Я вспоминала тут, конечно, и многослойное морское видео «МедеиМатериала», которое кроме экрана проецировалось на кирпичную кладку Страсбургского театра, на ржавую облезлую штукатурку «Буфф дю Нор» в Париже. Везде Васильев полагался не столько на театральную элегантность, сколько на вещественность площадного кукольного театра, эстетику Панча и Джуди… А в этом смешном райке — великая Гертруда, Раневская, Федра… Скажу снова: это самый наивный, самый детский, самый простодушный васильевский спектакль, где все участники «приношения» — одновременно Старики и Мальчики, а смысл так прост, что его страшно отгадывать.
Музыку писал Владимир Мартынов (а исполнял инструментальный ансамбль «Opus Posth» Татьяны Гринденко). Музыка, которая приходит за действием — позже. Не музыкальный номер, декорирующий действие, а звук, шум, раздвигающий пространство, поэма об океане. И опять-таки вдруг, из кукольных небес и поднимающихся задников — голоса латинос, человеческие голоса со смутно узнаваемой мелодикой народных марьячос: только звучат они так, будто в шуме волн или же в стуке паровозных колес приходит шумом (придуманное, кажущееся?) едва различимое пение…

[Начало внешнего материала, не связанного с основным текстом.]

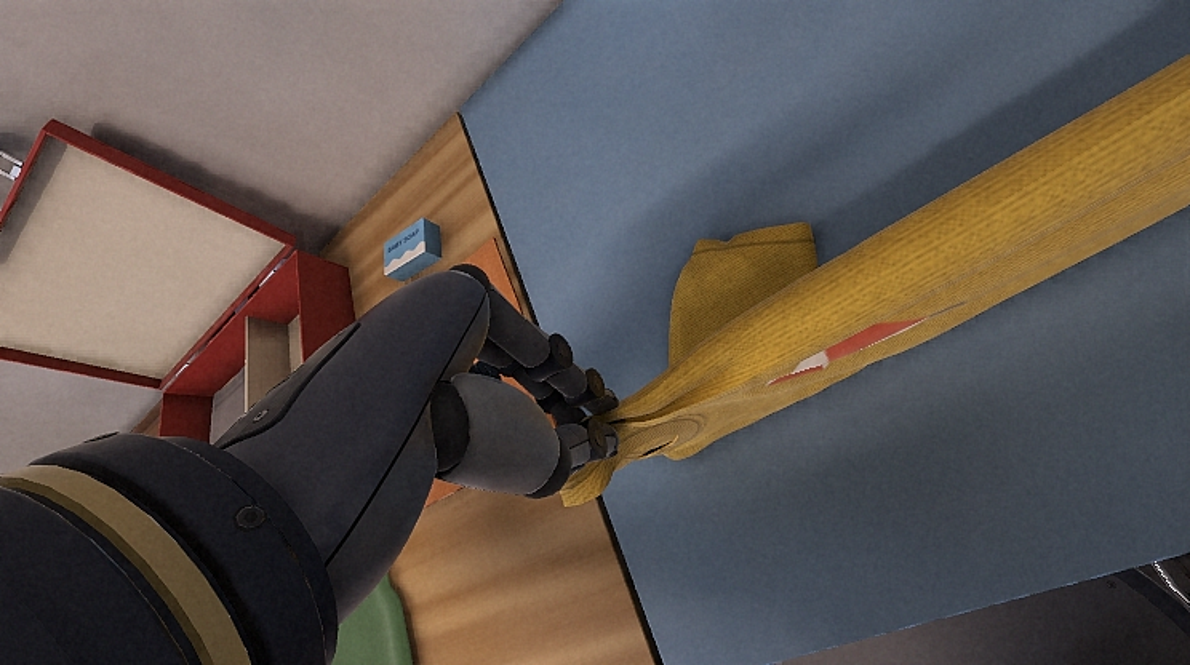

Скажу то, в чем уверена: наивность и простота этого спектакля сознательно резонируют с документальным фильмом, который Васильев снимал пять лет назад на итальянских бегах «палио» в Тоскане и Умбрии. «Осел» — «L’Asino». Где тоже мало что случается, где не так уж много событий, остающихся в памяти. Кроме настойчивости. Такой крайней упертости — ну, как, собственно, ослу и положено. И сам он не знает зачем. И не знает, что у людей это зовется храбростью. Что не уберегает она от той последней комнаты, куда ни за что он не желает заводиться, и упирается, и садится на пол, и не идет. А там — рабочий пистолет в голову, а потом этого, ушастого, подвешивают рыбьим кульком за крюк, за ногу. А глаз открыт: он даже больше, чем при жизни, и он светится светом, что идет изнутри. Последняя новелла зовется «Esodo» — «Исход», в ней двух осликов, стоящих под деревом, кто-то пытается оттащить куда-то прочь. А они не идут. Одного утаскивают почти насильно, а второй — поменьше, помельче, подумав немного, соглашается и идет сам. Ослик как метафора живой, животной нашей души, которая смешна, неловка и бестолкова. И которой страшно. И отправляться куда-то приходится. В тусклый белый горизонт.
В этом действе «Старик и море. Читка и перформанс» более всего помнится как раз пронзительный свет, время от времени режущий глаз напрямую, фронтально со сцены. С ним не просто яснее — наглядно виднее, зачем нужны декоративные занавесы-небеса воздушного шелка: слоистый мир, слоистый земной рай суши и океана (у Арто, когда он описывает чужие картины, в особенности листы или полотна величайшего Андре Массона, высшим словом похвалы идет: «слоистый», «слюдяной»). Господь уже распорядился, чтобы высокая напряженность была хоть как-то затенена, смикширована… И есть мгновения — (никогда — слишком долго, потому что невыносимо), — в самый зрачок светит, палит, выжигая роговицу, — свет конечной черты, и одновременно — свет высшего творчества и высшей храбрости. Только Старик не жалуется: он понимает — и терпит, и сам зовет, и тащит себя в этот луч — если уж нельзя иначе… Посреди всей наивной рукотворной картинки, радующей глаз, вставлен невыносимый крик обычно сдержанной Аллы Демидовой (он записан, то есть — остановлен!) и невыносимые мгновения света, вскрывающего зрачок (не забыли, как еще на Поварской, в «Плаче Иеремии», и не только — врывался накатом из глубины студии этот белый свет). Нет, не «как бы сквозь тусклое стекло», даже если стекло это сиреневое, и сине-зеленое, и голубовато-маревое, красивейшее из всех, но «лицом к лицу», то есть — невыносимо, нестерпимо. Но Медея Демидовой знала прекрасно, что дети ушли в свет, к Гелиосу — в ослепительный блеск солнечной колесницы (как и в «Медее» Валери Древиль) — за мерной качкой волн, уже после всего напряжения страсти, идет ослепительная белизна последнего острова, айсберга, сияющий блеск холодного бессмертия.